У нее возникло подозрение, что он читает ее мысли, и это страшно ее обеспокоило.
– Вот как! Почему?
– А вам не терпится от нас избавиться?
– Нет, конечно. Просто… зачем оставаться в Уилтшире, если вы не обязаны этого делать?
– Есть несколько причин. Одна из них – Димидиус.
– Да, я слышала, как вы вербовали лорда Идса и мистера Пауэлла. Значит, вы серьезно?
– Более чем. Я читал заметки вашего отца о том, как он пришел к мысли вывести новую породу. Ему удалось найти нечто, над чем фермеры и скотоводы бились несколько десятилетий.
– Но ведь он просто скрестил гернзейскую корову с саутдевонским быком.
– Корова не была чисто гернзейской породы. Все обстоит сложнее. Поэтому, если только вы не попросите, чтобы я уехал, мне бы хотелось остаться и, возможно, начать осуществлять широкую программу выведения новых пород, используя опыт вашего отца. Если только вы не попросите меня уехать, – повторил Закери.
Он оставлял это на ее усмотрение. И каждая клеточка ее существа молила о том, чтобы он уехал и избавил ее от дальнейших осложнений.
– Если ваши намерения серьезны, я думаю, вы должны остаться, – почти против воли ответила Кэролайн.
– Мои намерения серьезны, – ответил он, и от его улыбки ее сердце перевернулось в груди. – Очень серьезны.
– В два раза больше молока, Уитфелд? Вы, наверное, шутите. – Винсент Пауэлл пнул сапогом в ограждение загона.
– Я взвесил среднее количество молока от шести коров и сравнил его с удоем от Димидиус. В два раза – это надежная цифра. – Уитфелд говорил довольно спокойно, но после того как Закери невольно подслушал накануне вечером разговор соседей-аристократов, он понял, как они относятся к изобретениям Уитфедда и что Эдмунд хорошо об этом осведомлен. Это обстоятельство делало встречу интересной по многим причинам. – Кроме того, молоко высокого качества, идеально подходит для получения масла и сливок, которые можно будет поставлять в лучшие дома Бата и Лондона.
– Что-то не верится…
– Я видел исследования, которые провел мистер Уитфелд, – вступил в разговор Закери. – Они обоснованны. Я готов рискнуть своими деньгами. Я не прошу вас делать то же самое. Мне нужны лишь ваше сотрудничество и немного вашего времени.

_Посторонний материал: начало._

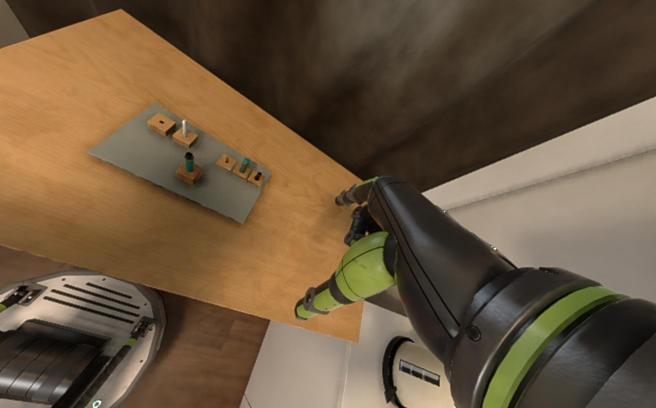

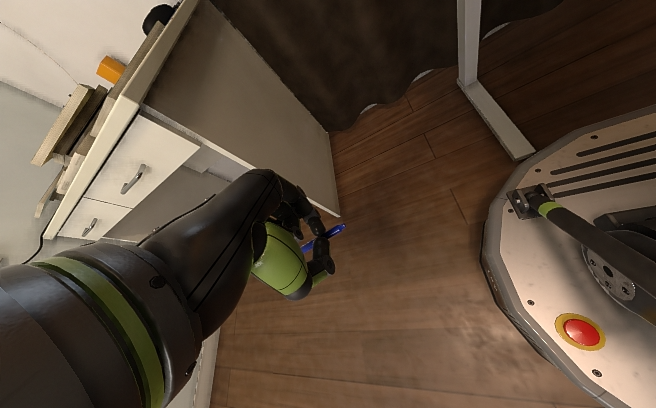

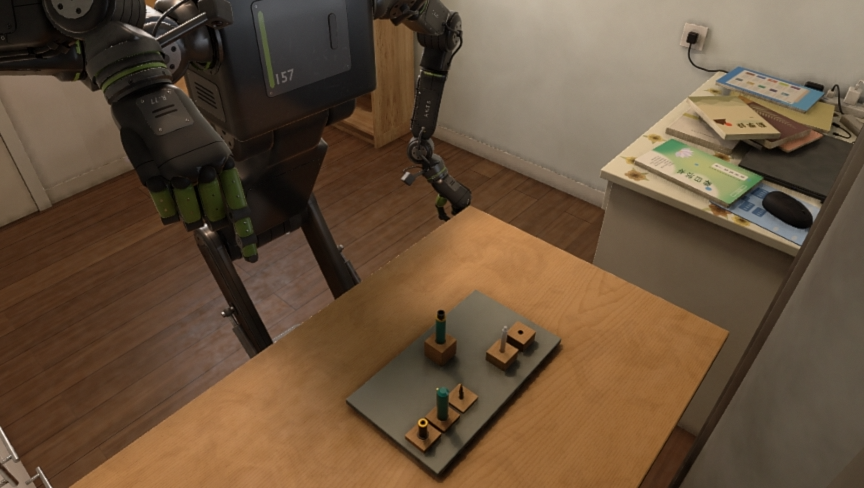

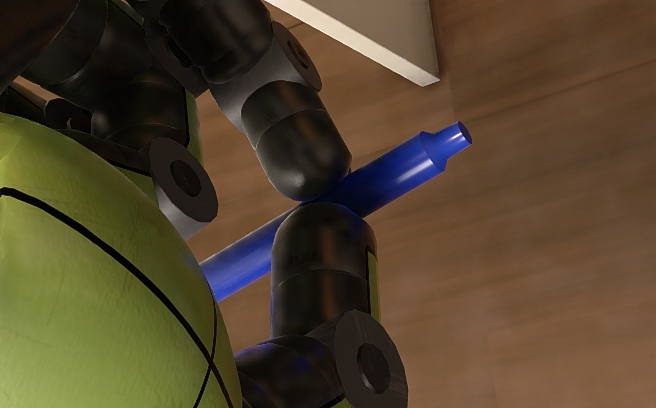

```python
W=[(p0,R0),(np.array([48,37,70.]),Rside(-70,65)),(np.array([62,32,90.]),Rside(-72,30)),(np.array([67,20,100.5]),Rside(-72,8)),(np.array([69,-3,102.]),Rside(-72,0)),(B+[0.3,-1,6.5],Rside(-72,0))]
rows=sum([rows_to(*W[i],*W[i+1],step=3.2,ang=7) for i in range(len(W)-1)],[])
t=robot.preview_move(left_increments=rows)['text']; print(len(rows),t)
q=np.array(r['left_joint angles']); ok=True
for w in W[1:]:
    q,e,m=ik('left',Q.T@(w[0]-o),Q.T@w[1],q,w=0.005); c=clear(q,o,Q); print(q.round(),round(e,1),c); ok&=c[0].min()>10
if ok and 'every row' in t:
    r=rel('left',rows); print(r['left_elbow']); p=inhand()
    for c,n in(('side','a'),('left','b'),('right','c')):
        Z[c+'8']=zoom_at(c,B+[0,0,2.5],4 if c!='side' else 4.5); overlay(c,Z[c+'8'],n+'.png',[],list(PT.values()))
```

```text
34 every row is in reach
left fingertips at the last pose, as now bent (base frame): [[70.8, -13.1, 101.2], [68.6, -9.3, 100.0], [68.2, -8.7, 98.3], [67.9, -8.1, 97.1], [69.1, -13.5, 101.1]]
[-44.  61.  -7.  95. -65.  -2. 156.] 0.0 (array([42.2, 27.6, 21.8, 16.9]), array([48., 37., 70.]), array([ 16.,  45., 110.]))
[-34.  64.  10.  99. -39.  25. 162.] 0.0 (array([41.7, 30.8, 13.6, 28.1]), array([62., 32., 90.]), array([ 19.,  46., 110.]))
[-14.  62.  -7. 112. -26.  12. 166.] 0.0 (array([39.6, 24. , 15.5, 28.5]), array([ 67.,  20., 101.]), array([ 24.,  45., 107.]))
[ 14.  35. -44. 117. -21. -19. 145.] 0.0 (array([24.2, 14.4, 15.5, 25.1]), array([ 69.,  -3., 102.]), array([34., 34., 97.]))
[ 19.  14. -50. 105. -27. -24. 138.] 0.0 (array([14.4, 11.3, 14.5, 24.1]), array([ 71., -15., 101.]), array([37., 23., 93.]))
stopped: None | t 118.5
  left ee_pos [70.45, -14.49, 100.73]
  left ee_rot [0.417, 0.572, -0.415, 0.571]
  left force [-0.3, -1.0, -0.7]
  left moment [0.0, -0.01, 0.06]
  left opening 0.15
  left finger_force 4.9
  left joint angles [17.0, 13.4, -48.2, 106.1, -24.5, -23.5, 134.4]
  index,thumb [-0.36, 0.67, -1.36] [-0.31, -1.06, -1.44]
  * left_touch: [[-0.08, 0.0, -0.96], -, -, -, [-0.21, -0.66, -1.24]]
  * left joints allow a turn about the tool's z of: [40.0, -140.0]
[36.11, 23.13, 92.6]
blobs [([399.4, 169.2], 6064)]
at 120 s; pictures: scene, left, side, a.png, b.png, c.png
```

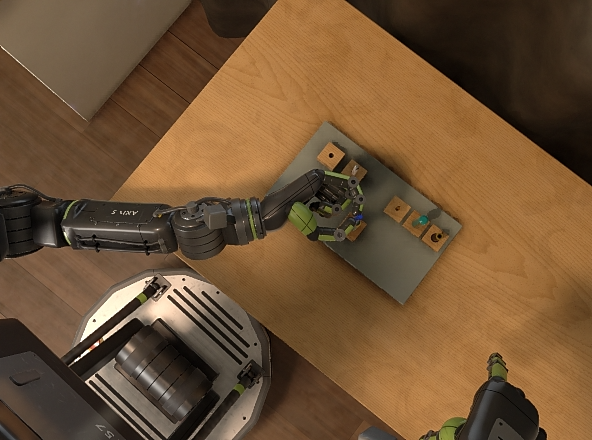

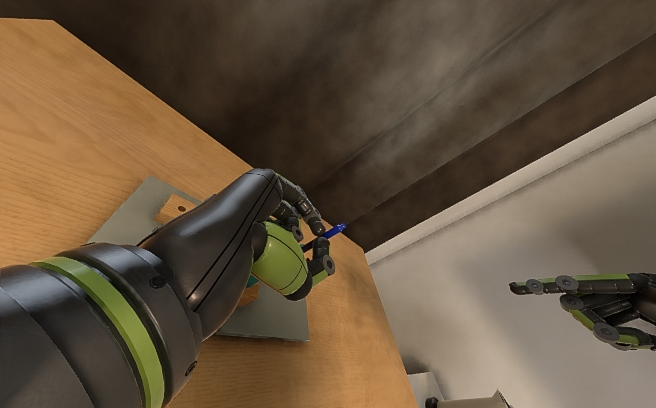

– Для чего, можно узнать? – Недоверие было написано на лице лорда Идса, стоявшего со скрещенными на груди руками.
– Я предлагаю обеспечить вас животными, которых надо кормить и выращивать согласно моим и Эдмунда инструкциям. Но прежде я должен заручиться вашим словом, что животные не будут ни проданы на рынке, ни отправлены на бойню, ни использованы для каких-либо других целей, кроме выведения новой породы молочного скота.
– И на какое время рассчитана ваша программа? – поинтересовался Пауэлл.
У Закери было время лишь для самых предварительных расчетов, но он понимал, что местные фермеры ждут от него ответов на все свои вопросы. Если он не сможет ответить или скажет какую-нибудь явную чушь, вся программа провалится, не начавшись.